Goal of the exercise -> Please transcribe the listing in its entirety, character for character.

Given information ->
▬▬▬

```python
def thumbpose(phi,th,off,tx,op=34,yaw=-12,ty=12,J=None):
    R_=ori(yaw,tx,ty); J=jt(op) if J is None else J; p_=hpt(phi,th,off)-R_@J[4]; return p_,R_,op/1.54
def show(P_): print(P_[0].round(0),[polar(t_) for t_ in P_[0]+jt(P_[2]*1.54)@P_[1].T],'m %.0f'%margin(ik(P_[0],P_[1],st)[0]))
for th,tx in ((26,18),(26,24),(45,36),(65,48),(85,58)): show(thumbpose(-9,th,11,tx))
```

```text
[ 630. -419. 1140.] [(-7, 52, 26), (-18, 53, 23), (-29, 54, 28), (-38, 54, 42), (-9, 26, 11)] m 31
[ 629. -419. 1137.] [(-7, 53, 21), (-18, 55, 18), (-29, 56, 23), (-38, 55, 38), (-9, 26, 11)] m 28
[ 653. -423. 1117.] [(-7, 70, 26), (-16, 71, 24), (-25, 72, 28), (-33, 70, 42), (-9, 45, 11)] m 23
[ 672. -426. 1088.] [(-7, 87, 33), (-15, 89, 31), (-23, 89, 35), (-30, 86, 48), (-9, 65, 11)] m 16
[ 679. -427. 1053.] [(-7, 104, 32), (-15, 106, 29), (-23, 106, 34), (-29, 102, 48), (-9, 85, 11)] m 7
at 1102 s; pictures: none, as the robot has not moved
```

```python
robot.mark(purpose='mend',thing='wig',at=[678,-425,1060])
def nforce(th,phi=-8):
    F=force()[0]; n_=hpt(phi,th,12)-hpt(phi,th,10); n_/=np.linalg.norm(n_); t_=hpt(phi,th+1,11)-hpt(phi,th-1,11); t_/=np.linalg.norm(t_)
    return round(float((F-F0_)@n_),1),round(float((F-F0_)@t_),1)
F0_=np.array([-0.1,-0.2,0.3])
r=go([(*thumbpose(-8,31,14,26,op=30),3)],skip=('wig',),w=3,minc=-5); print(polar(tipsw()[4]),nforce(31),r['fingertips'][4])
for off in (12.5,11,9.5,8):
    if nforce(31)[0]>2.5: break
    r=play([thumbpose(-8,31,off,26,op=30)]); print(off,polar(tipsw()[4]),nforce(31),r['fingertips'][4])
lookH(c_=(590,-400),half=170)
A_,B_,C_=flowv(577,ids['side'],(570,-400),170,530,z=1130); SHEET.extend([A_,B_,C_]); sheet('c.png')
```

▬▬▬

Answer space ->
```python
def thumbpose(phi,th,off,tx,op=34,yaw=-12,ty=12,J=None):
    R_=ori(yaw,tx,ty); J=jt(op) if J is None else J; p_=hpt(phi,th,off)-R_@J[4]; return p_,R_,op/1.54
def show(P_): print(P_[0].round(0),[polar(t_) for t_ in P_[0]+jt(P_[2]*1.54)@P_[1].T],'m %.0f'%margin(ik(P_[0],P_[1],st)[0]))
for th,tx in ((26,18),(26,24),(45,36),(65,48),(85,58)): show(thumbpose(-9,th,11,tx))
```

```text
[ 630. -419. 1140.] [(-7, 52, 26), (-18, 53, 23), (-29, 54, 28), (-38, 54, 42), (-9, 26, 11)] m 31
[ 629. -419. 1137.] [(-7, 53, 21), (-18, 55, 18), (-29, 56, 23), (-38, 55, 38), (-9, 26, 11)] m 28
[ 653. -423. 1117.] [(-7, 70, 26), (-16, 71, 24), (-25, 72, 28), (-33, 70, 42), (-9, 45, 11)] m 23
[ 672. -426. 1088.] [(-7, 87, 33), (-15, 89, 31), (-23, 89, 35), (-30, 86, 48), (-9, 65, 11)] m 16
[ 679. -427. 1053.] [(-7, 104, 32), (-15, 106, 29), (-23, 106, 34), (-29, 102, 48), (-9, 85, 11)] m 7
at 1102 s; pictures: none, as the robot has not moved
```

```python
robot.mark(purpose='mend',thing='wig',at=[678,-425,1060])
def nforce(th,phi=-8):
    F=force()[0]; n_=hpt(phi,th,12)-hpt(phi,th,10); n_/=np.linalg.norm(n_); t_=hpt(phi,th+1,11)-hpt(phi,th-1,11); t_/=np.linalg.norm(t_)
    return round(float((F-F0_)@n_),1),round(float((F-F0_)@t_),1)
F0_=np.array([-0.1,-0.2,0.3])
r=go([(*thumbpose(-8,31,14,26,op=30),3)],skip=('wig',),w=3,minc=-5); print(polar(tipsw()[4]),nforce(31),r['fingertips'][4])
for off in (12.5,11,9.5,8):
    if nforce(31)[0]>2.5: break
    r=play([thumbpose(-8,31,off,26,op=30)]); print(off,polar(tipsw()[4]),nforce(31),r['fingertips'][4])
lookH(c_=(590,-400),half=170)
A_,B_,C_=flowv(577,ids['side'],(570,-400),170,530,z=1130); SHEET.extend([A_,B_,C_]); sheet('c.png')
```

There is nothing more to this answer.